Dr Bawumia said now a major health security threat, the call to action against antimicrobial resistance had become more urgent as nations strived to achieve the Sustainable Development Goals (SDGs).

In particular, he said, SDG Three which stressed the need to ensure healthy lives and promote the well-being of all at all ages would be threatened if antimicrobial resistance was not holistically addressed.

He said the food supply chain was equally affected, as antimicrobial resistance presented major challenges to animal husbandry, fisheries and aquaculture.

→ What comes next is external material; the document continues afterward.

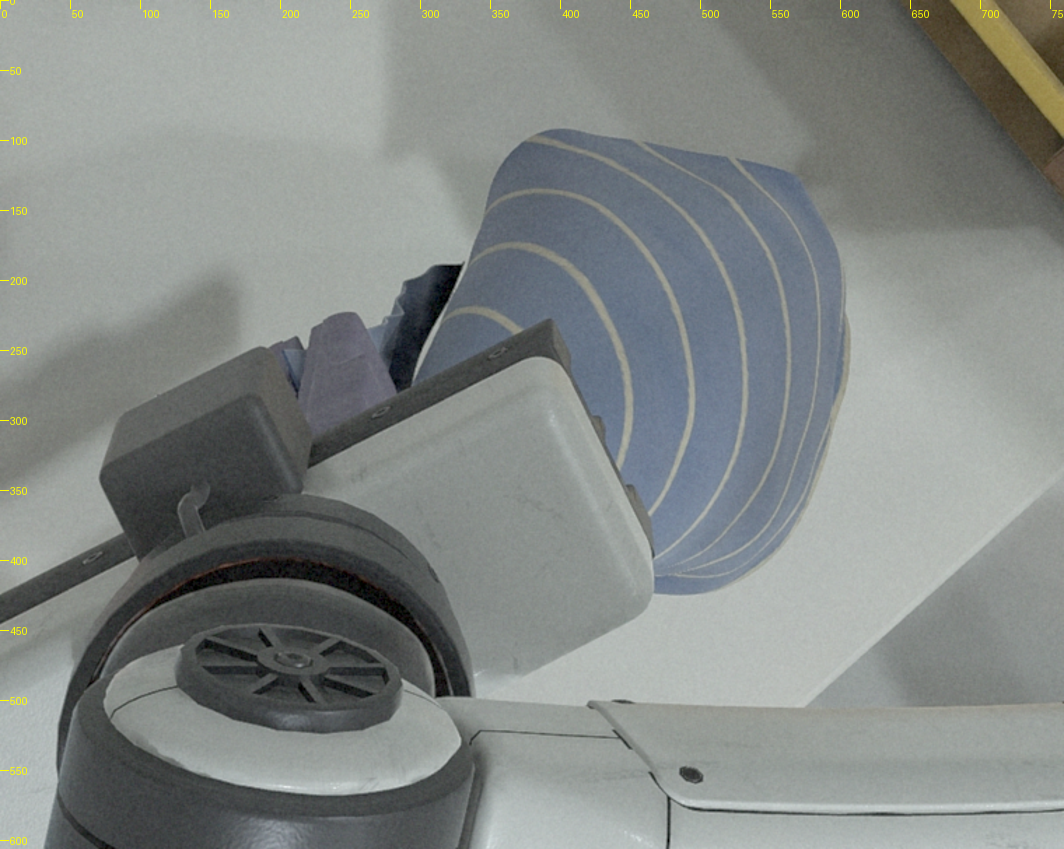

“To achieve the goal of zero hunger and ensure healthy meals for all, there is an urgent need to tackle poor infection prevention practices, untreatable infections in animals and antimicrobial residues in animal products that threaten waste that find their way into the environment,” he stated.

Dr Bawumia said Ghana, for its part, had taken the lead by launching a national policy and action plan on antimicrobial resistance to contain the phenomenon.

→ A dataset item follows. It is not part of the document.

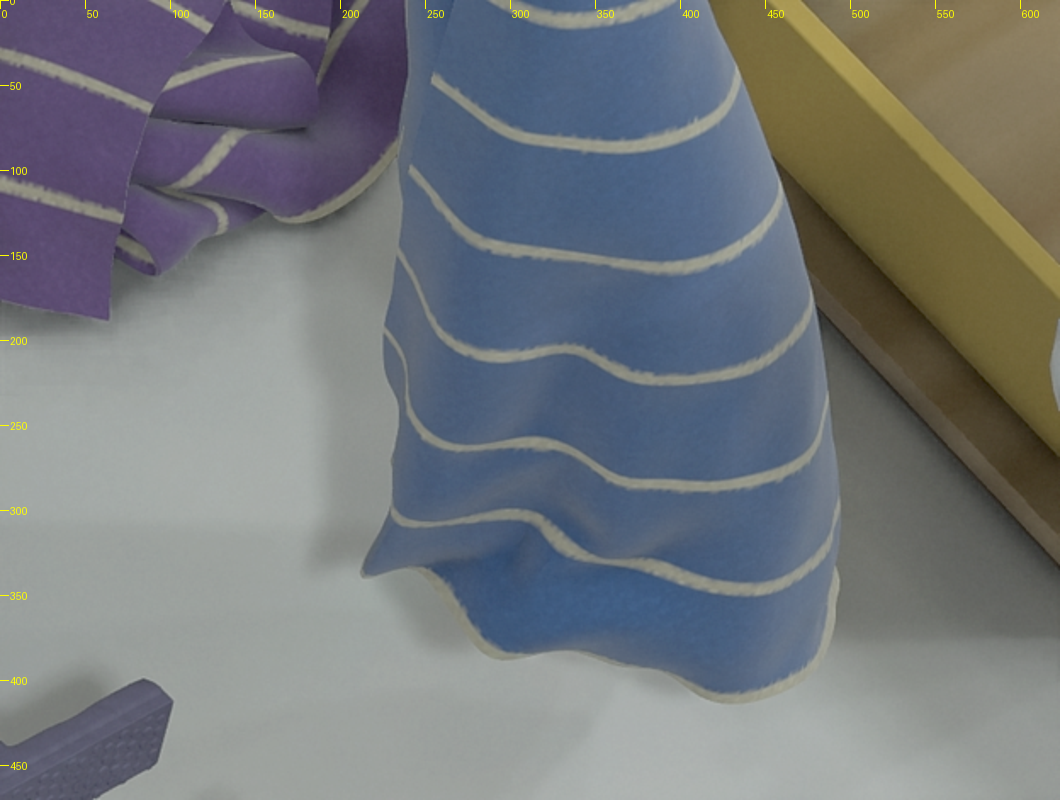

He, therefore, urged delegates at the conference to discuss best practices and experiences in implementing national action plans, as well as promote commitments from various sectors, to ensure sustained actions on antimicrobial resistance.

Liberian Veep

In an address, the Vice-President of Liberia, Madam Jewel Taylor, who was in attendance, said antimicrobials were very important in treating common diseases such as flu and serious conditions such as HIV.

She said the abuse of antimicrobials had made them become less effective and resistant to bacteria and viruses, making the fight against infections harder.
“Antimicrobial resistance is a global health crisis which is a threat to humanity, food security, the environment and development,” she reiterated.

She, therefore, added her voice to the call for concerted efforts to put in place the necessary measures to fight the menace and urged governments to provide the needed funds and technical support to combat antimicrobial resistance.

The Minister of Health, Mr Kwaku Agyemang-Manu, said while people took antimicrobial medications without proper diagnosis or prescription by doctors, some health personnel also abused them by over-prescribing them.

In Ghana, he said, tuberculosis, for instance, had been hard to fight in recent times, since the disease was resisting the medications prescribed for it.